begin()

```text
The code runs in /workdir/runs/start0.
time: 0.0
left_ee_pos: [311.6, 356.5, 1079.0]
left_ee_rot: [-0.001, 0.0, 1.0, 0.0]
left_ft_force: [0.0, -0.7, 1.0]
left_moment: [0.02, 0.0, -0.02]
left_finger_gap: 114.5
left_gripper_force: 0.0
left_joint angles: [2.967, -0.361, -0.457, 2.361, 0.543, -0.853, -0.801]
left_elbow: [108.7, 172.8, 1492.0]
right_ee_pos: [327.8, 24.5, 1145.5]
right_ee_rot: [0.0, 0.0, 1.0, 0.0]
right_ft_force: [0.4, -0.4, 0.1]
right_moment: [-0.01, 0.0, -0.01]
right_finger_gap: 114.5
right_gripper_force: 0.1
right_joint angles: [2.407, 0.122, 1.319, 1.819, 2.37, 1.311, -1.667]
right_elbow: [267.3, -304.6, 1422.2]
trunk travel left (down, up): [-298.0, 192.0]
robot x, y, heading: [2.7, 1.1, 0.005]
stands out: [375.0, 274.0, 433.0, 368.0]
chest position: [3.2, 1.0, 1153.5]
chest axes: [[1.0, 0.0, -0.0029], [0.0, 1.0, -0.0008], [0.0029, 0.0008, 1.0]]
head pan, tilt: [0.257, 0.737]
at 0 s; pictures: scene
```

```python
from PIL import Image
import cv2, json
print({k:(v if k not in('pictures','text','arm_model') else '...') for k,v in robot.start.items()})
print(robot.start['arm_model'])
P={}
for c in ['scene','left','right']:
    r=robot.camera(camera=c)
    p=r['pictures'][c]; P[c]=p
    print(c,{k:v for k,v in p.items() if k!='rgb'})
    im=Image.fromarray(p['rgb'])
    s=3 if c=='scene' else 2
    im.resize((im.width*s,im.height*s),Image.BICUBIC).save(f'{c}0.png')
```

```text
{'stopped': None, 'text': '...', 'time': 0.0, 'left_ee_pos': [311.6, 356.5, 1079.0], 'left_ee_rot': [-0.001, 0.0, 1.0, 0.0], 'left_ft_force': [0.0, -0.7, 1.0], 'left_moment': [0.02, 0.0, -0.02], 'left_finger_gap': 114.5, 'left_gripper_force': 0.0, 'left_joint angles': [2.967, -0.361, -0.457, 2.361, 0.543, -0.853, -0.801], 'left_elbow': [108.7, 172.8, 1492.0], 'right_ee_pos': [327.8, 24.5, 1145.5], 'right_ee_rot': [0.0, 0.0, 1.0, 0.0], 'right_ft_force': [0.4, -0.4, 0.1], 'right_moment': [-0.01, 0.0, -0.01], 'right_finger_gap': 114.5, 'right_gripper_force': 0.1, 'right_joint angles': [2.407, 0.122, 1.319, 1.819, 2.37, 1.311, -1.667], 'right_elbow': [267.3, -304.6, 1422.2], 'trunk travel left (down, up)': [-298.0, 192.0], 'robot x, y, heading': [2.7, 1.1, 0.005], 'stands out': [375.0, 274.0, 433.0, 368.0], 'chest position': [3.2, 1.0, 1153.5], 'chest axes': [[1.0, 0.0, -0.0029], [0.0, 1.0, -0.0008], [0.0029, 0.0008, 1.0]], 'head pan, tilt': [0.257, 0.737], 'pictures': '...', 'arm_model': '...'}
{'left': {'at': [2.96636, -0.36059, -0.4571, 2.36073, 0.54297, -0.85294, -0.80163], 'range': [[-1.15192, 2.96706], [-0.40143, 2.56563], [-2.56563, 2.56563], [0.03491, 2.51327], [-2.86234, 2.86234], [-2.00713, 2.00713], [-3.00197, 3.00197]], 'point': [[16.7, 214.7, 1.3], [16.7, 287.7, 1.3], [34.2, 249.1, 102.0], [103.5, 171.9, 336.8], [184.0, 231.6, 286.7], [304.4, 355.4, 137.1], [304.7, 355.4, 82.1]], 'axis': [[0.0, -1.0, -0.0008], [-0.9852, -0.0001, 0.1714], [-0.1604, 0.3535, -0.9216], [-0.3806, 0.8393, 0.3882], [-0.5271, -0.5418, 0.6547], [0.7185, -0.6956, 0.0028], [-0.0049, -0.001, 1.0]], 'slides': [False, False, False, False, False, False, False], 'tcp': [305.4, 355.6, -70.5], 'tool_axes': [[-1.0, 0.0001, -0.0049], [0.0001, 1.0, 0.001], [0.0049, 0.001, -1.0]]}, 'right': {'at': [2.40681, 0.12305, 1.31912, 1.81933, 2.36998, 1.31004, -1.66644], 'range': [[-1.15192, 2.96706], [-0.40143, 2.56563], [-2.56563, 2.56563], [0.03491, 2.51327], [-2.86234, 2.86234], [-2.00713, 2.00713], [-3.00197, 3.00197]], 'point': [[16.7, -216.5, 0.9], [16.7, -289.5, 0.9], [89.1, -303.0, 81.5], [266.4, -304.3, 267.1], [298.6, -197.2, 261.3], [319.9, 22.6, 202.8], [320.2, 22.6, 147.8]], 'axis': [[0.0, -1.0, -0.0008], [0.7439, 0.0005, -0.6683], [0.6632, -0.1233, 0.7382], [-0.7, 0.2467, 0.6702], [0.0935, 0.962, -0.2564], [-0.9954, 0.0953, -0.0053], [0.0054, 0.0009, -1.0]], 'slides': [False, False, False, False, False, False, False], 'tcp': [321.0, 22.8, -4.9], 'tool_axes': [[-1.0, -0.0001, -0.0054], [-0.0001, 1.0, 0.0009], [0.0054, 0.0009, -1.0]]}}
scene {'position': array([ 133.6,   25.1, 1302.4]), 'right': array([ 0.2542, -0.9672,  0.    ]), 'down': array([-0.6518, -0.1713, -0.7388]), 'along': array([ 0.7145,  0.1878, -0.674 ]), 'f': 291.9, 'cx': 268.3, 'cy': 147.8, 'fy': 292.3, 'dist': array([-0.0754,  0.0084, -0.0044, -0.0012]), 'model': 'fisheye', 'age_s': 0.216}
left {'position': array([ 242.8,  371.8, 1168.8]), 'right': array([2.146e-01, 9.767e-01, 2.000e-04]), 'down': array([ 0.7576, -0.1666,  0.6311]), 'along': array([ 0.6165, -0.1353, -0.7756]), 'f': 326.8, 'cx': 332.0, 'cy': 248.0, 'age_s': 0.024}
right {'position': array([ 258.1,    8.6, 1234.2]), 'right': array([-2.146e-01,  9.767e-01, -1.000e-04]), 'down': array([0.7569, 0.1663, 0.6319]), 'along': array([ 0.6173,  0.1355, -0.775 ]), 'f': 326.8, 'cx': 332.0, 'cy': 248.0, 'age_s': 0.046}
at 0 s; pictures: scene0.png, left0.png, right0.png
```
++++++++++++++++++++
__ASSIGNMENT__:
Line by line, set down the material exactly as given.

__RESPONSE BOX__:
begin()

```text
The code runs in /workdir/runs/start0.
time: 0.0
left_ee_pos: [311.6, 356.5, 1079.0]
left_ee_rot: [-0.001, 0.0, 1.0, 0.0]
left_ft_force: [0.0, -0.7, 1.0]
left_moment: [0.02, 0.0, -0.02]
left_finger_gap: 114.5
left_gripper_force: 0.0
left_joint angles: [2.967, -0.361, -0.457, 2.361, 0.543, -0.853, -0.801]
left_elbow: [108.7, 172.8, 1492.0]
right_ee_pos: [327.8, 24.5, 1145.5]
right_ee_rot: [0.0, 0.0, 1.0, 0.0]
right_ft_force: [0.4, -0.4, 0.1]
right_moment: [-0.01, 0.0, -0.01]
right_finger_gap: 114.5
right_gripper_force: 0.1
right_joint angles: [2.407, 0.122, 1.319, 1.819, 2.37, 1.311, -1.667]
right_elbow: [267.3, -304.6, 1422.2]
trunk travel left (down, up): [-298.0, 192.0]
robot x, y, heading: [2.7, 1.1, 0.005]
stands out: [375.0, 274.0, 433.0, 368.0]
chest position: [3.2, 1.0, 1153.5]
chest axes: [[1.0, 0.0, -0.0029], [0.0, 1.0, -0.0008], [0.0029, 0.0008, 1.0]]
head pan, tilt: [0.257, 0.737]
at 0 s; pictures: scene
```

```python
from PIL import Image
import cv2, json
print({k:(v if k not in('pictures','text','arm_model') else '...') for k,v in robot.start.items()})
print(robot.start['arm_model'])
P={}
for c in ['scene','left','right']:
    r=robot.camera(camera=c)
    p=r['pictures'][c]; P[c]=p
    print(c,{k:v for k,v in p.items() if k!='rgb'})
    im=Image.fromarray(p['rgb'])
    s=3 if c=='scene' else 2
    im.resize((im.width*s,im.height*s),Image.BICUBIC).save(f'{c}0.png')
```

```text
{'stopped': None, 'text': '...', 'time': 0.0, 'left_ee_pos': [311.6, 356.5, 1079.0], 'left_ee_rot': [-0.001, 0.0, 1.0, 0.0], 'left_ft_force': [0.0, -0.7, 1.0], 'left_moment': [0.02, 0.0, -0.02], 'left_finger_gap': 114.5, 'left_gripper_force': 0.0, 'left_joint angles': [2.967, -0.361, -0.457, 2.361, 0.543, -0.853, -0.801], 'left_elbow': [108.7, 172.8, 1492.0], 'right_ee_pos': [327.8, 24.5, 1145.5], 'right_ee_rot': [0.0, 0.0, 1.0, 0.0], 'right_ft_force': [0.4, -0.4, 0.1], 'right_moment': [-0.01, 0.0, -0.01], 'right_finger_gap': 114.5, 'right_gripper_force': 0.1, 'right_joint angles': [2.407, 0.122, 1.319, 1.819, 2.37, 1.311, -1.667], 'right_elbow': [267.3, -304.6, 1422.2], 'trunk travel left (down, up)': [-298.0, 192.0], 'robot x, y, heading': [2.7, 1.1, 0.005], 'stands out': [375.0, 274.0, 433.0, 368.0], 'chest position': [3.2, 1.0, 1153.5], 'chest axes': [[1.0, 0.0, -0.0029], [0.0, 1.0, -0.0008], [0.0029, 0.0008, 1.0]], 'head pan, tilt': [0.257, 0.737], 'pictures': '...', 'arm_model': '...'}
{'left': {'at': [2.96636, -0.36059, -0.4571, 2.36073, 0.54297, -0.85294, -0.80163], 'range': [[-1.15192, 2.96706], [-0.40143, 2.56563], [-2.56563, 2.56563], [0.03491, 2.51327], [-2.86234, 2.86234], [-2.00713, 2.00713], [-3.00197, 3.00197]], 'point': [[16.7, 214.7, 1.3], [16.7, 287.7, 1.3], [34.2, 249.1, 102.0], [103.5, 171.9, 336.8], [184.0, 231.6, 286.7], [304.4, 355.4, 137.1], [304.7, 355.4, 82.1]], 'axis': [[0.0, -1.0, -0.0008], [-0.9852, -0.0001, 0.1714], [-0.1604, 0.3535, -0.9216], [-0.3806, 0.8393, 0.3882], [-0.5271, -0.5418, 0.6547], [0.7185, -0.6956, 0.0028], [-0.0049, -0.001, 1.0]], 'slides': [False, False, False, False, False, False, False], 'tcp': [305.4, 355.6, -70.5], 'tool_axes': [[-1.0, 0.0001, -0.0049], [0.0001, 1.0, 0.001], [0.0049, 0.001, -1.0]]}, 'right': {'at': [2.40681, 0.12305, 1.31912, 1.81933, 2.36998, 1.31004, -1.66644], 'range': [[-1.15192, 2.96706], [-0.40143, 2.56563], [-2.56563, 2.56563], [0.03491, 2.51327], [-2.86234, 2.86234], [-2.00713, 2.00713], [-3.00197, 3.00197]], 'point': [[16.7, -216.5, 0.9], [16.7, -289.5, 0.9], [89.1, -303.0, 81.5], [266.4, -304.3, 267.1], [298.6, -197.2, 261.3], [319.9, 22.6, 202.8], [320.2, 22.6, 147.8]], 'axis': [[0.0, -1.0, -0.0008], [0.7439, 0.0005, -0.6683], [0.6632, -0.1233, 0.7382], [-0.7, 0.2467, 0.6702], [0.0935, 0.962, -0.2564], [-0.9954, 0.0953, -0.0053], [0.0054, 0.0009, -1.0]], 'slides': [False, False, False, False, False, False, False], 'tcp': [321.0, 22.8, -4.9], 'tool_axes': [[-1.0, -0.0001, -0.0054], [-0.0001, 1.0, 0.0009], [0.0054, 0.0009, -1.0]]}}
scene {'position': array([ 133.6,   25.1, 1302.4]), 'right': array([ 0.2542, -0.9672,  0.    ]), 'down': array([-0.6518, -0.1713, -0.7388]), 'along': array([ 0.7145,  0.1878, -0.674 ]), 'f': 291.9, 'cx': 268.3, 'cy': 147.8, 'fy': 292.3, 'dist': array([-0.0754,  0.0084, -0.0044, -0.0012]), 'model': 'fisheye', 'age_s': 0.216}
left {'position': array([ 242.8,  371.8, 1168.8]), 'right': array([2.146e-01, 9.767e-01, 2.000e-04]), 'down': array([ 0.7576, -0.1666,  0.6311]), 'along': array([ 0.6165, -0.1353, -0.7756]), 'f': 326.8, 'cx': 332.0, 'cy': 248.0, 'age_s': 0.024}
right {'position': array([ 258.1,    8.6, 1234.2]), 'right': array([-2.146e-01,  9.767e-01, -1.000e-04]), 'down': array([0.7569, 0.1663, 0.6319]), 'along': array([ 0.6173,  0.1355, -0.775 ]), 'f': 326.8, 'cx': 332.0, 'cy': 248.0, 'age_s': 0.046}
at 0 s; pictures: scene0.png, left0.png, right0.png
```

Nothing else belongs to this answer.